Die Hebel sind perfekt eingestellt, die Züge sauber verlegt und die Lieblingsgriffe montiert - das perfekte Cockpit, oder? Fast! Wer die Wahl des richtigen Lenkers vernachlässigt, lässt viel Fahrspaß liegen. Was ist mitunter das Beste an einem „New Bike Day”? Die edlen Parts perfekt auf sich einzustellen! Erst wenn sich alles satt anfühlt, ist das Rad wirklich unseres. Und vieles spüren wir in unseren Händen.
Am Bremshebel optimieren wir den Abstand zum Griff, die Position am Lenker und den Druckpunkt ganz nach Gusto. Schon der Trockentest zeigt, was sich gut anfühlt und was gar nicht geht. Auch bei den Griffen erkennt man sofort, welche gut in der Hand liegen. Ist das Cockpit damit schon perfekt? Nicht ganz. Was ist eigentlich mit dem Lenker, dieser offensichtlich notwendigen, aber doch irgendwie leidenschaftslosen Verbindung zwischen Griffen, Vorbau und den Hebelchen dazwischen? Hier tunen? Oh ja! Und zwar längst nicht nur für ein paar Gramm Gewichtsersparnis.
Der Einfluss des Lenkers auf das Handling
Der Einfluss des Lenkers auf das gesamte Handling unseres Mountainbikes ist schwer in Zahlen zu fassen, aber im Gelände deutlich zu spüren. Im besten Fall überträgt er Lenkimpulse unmittelbar auf den Trail, gibt uns dabei Rückmeldung vom Untergrund und gleichzeitig Dämpfung in der Hand, versetzt uns in eine gute Körperhaltung und lässt uns den ganzen Bike-Tag schmerzfrei durchziehen. Ach ja, und schön anzusehen, leichtgewichtig und erschwinglich darf er auch sein. Alles klar, oder? Ähm … Wer sich an die Suche nach dem perfekten MTB-Lenker herantraut, braucht etwas Geduld, wird aber mit Fahrspaß belohnt. Klar passt der Lenker, der jetzt gerade auf eurem Bike montiert ist - so lange, bis ihr einen ausprobiert, der besser passt.

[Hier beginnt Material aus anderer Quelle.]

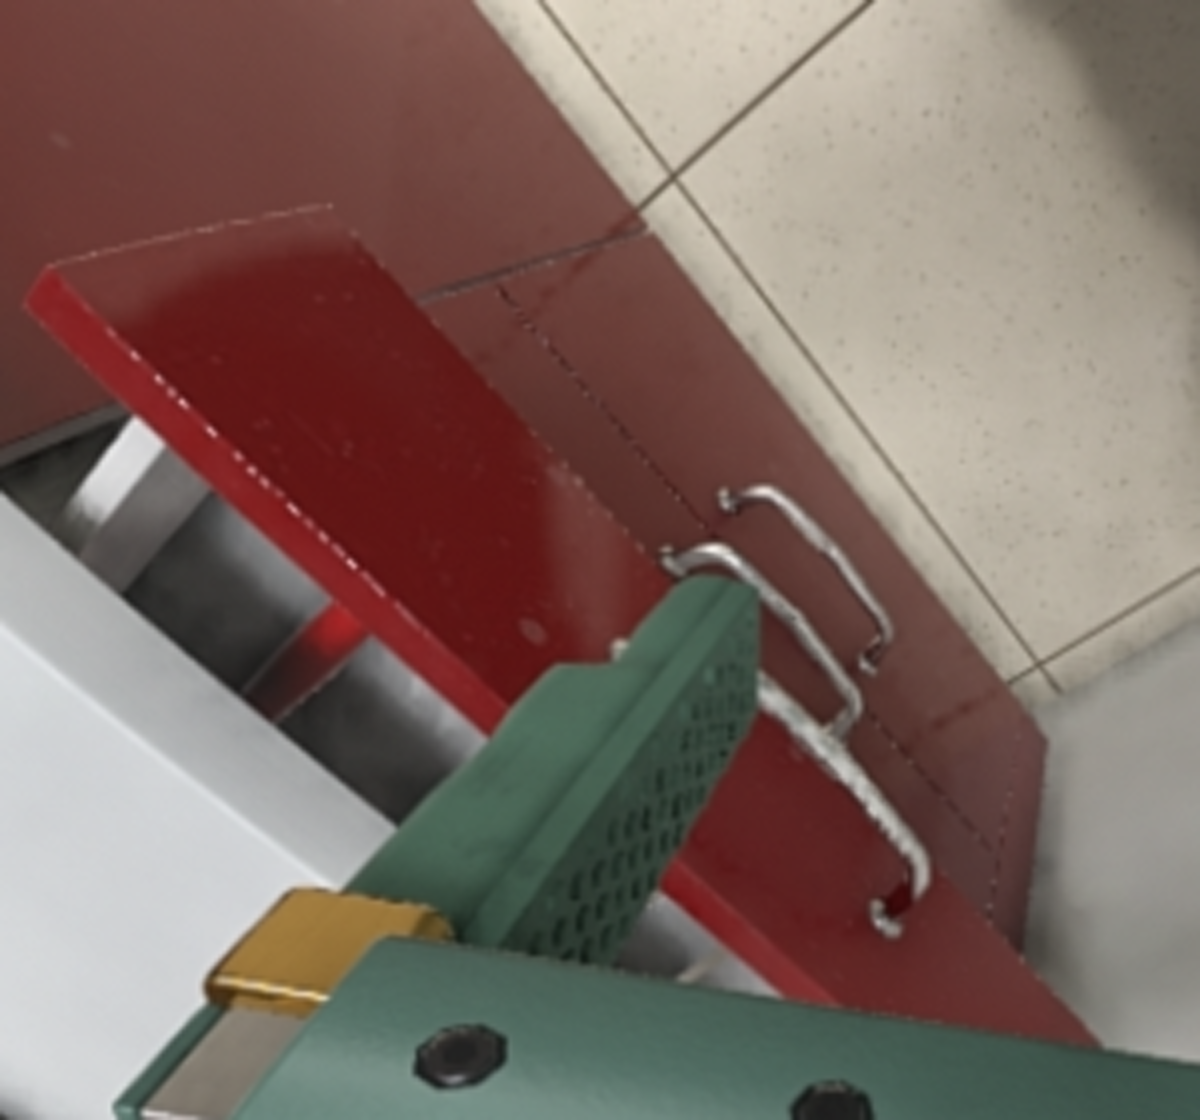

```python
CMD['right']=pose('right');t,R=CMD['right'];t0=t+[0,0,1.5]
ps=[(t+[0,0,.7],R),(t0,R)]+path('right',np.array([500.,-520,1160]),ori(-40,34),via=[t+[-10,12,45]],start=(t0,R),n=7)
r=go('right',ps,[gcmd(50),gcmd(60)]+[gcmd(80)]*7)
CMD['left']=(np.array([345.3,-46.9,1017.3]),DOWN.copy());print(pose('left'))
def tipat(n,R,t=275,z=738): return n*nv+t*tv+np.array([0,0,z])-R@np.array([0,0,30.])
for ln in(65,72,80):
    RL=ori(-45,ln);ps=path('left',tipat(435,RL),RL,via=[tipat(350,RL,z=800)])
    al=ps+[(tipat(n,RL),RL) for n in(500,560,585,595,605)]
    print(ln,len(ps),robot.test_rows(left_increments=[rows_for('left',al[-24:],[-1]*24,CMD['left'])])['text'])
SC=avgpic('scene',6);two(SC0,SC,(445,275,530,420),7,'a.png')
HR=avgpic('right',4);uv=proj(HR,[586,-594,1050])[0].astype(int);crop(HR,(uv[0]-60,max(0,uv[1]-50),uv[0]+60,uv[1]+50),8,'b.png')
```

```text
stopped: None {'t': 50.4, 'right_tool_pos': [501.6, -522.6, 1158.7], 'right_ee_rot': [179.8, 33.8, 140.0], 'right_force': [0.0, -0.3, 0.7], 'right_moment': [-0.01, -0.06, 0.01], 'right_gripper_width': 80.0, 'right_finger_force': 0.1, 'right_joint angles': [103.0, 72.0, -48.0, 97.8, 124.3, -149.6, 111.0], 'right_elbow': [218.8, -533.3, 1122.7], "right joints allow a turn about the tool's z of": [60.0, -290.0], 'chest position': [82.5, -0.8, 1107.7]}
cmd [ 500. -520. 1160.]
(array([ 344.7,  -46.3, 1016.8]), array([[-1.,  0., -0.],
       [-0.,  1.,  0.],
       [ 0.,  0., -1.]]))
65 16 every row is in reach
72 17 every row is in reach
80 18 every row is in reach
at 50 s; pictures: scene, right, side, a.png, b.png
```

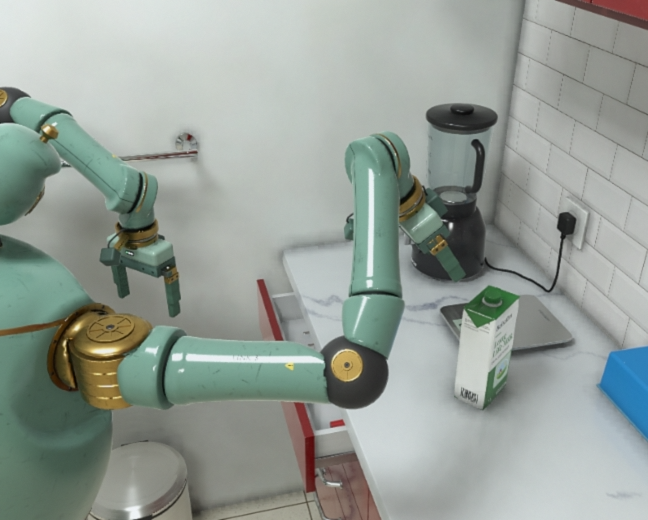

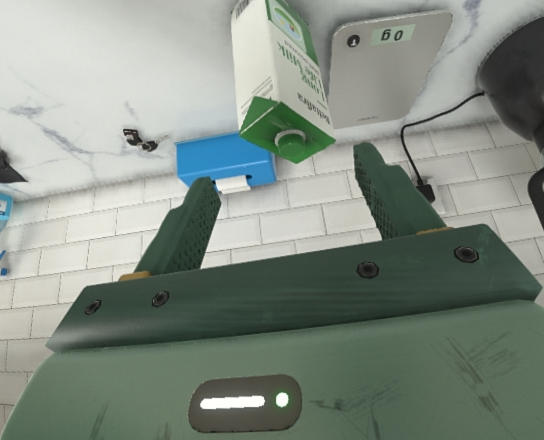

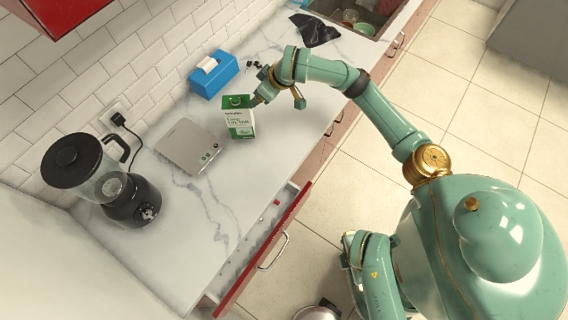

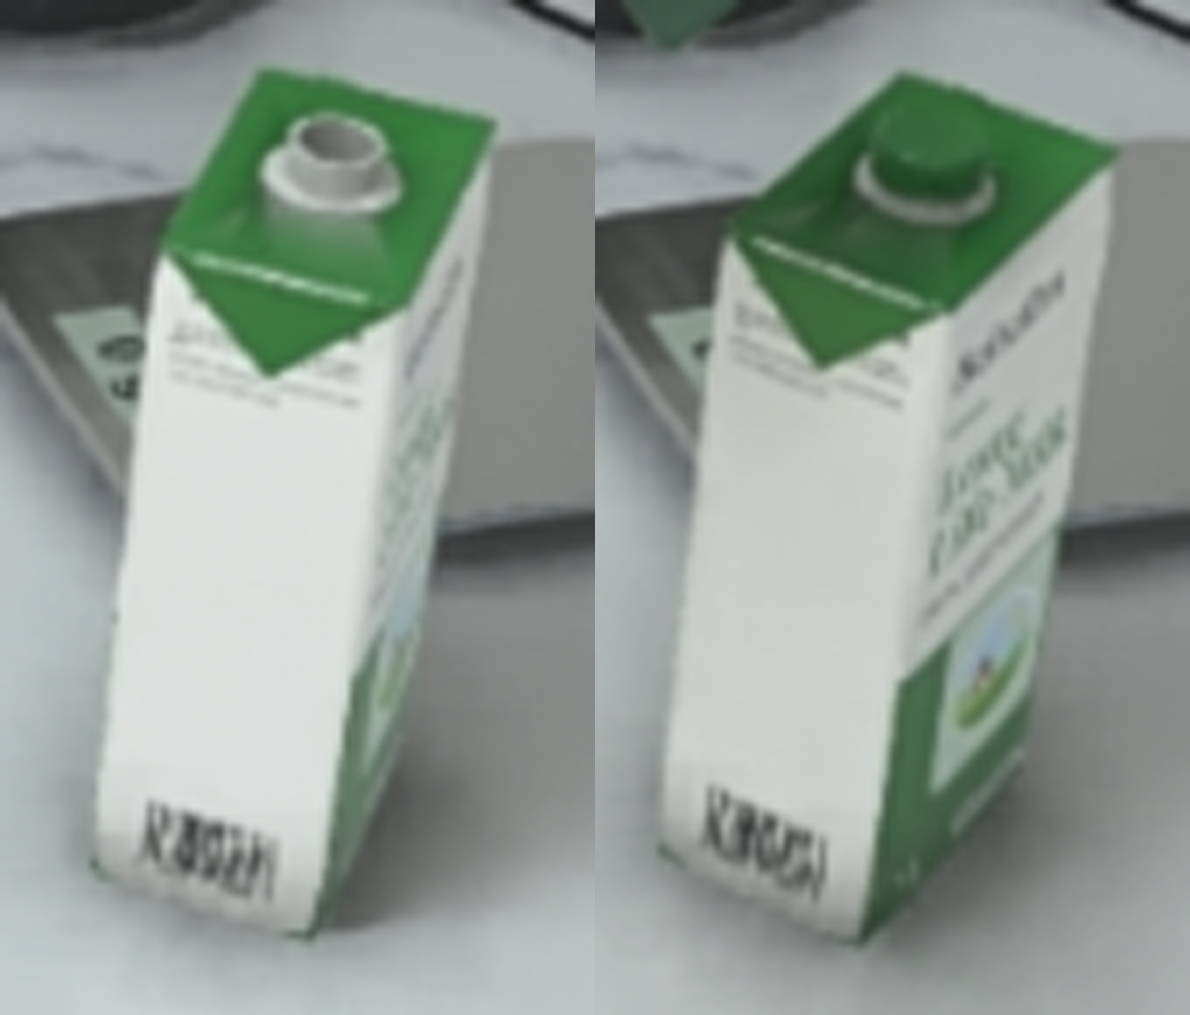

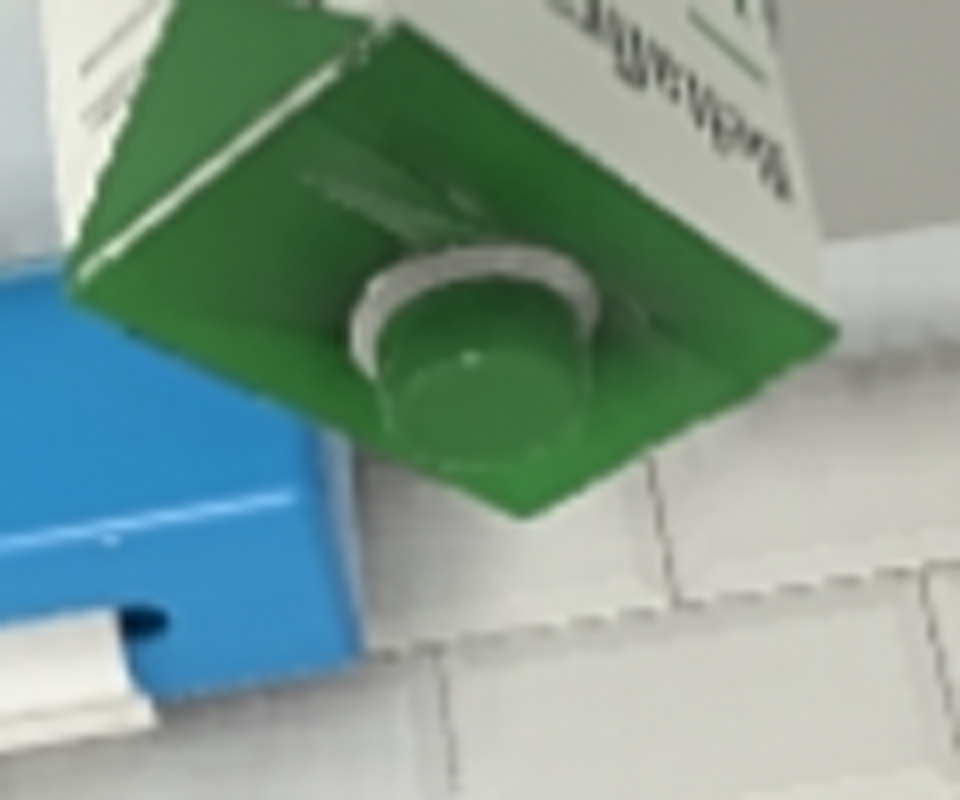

Es gibt einige deutliche Anzeichen dafür, dass ein Wechsel sinnvoll sein könnte. Dazu zählen taube Finger, schmerzende Handflächen oder Schultern, Armpump, das Bedürfnis, die Hände auszuschütteln, oder häufiges Umgreifen auf der Suche nach einer komfortablen Position. Dass ein Lenkerwechsel hilfreich wäre, ist aber nicht immer so offensichtlich, weil man sich an vieles gewöhnt. Doch habt ihr den richtigen Lenker in der Hand, werdet ihr den Unterschied merken! Dieser gewisse Aufwand schreckt viele Rider bereits vom Testen ab - leider!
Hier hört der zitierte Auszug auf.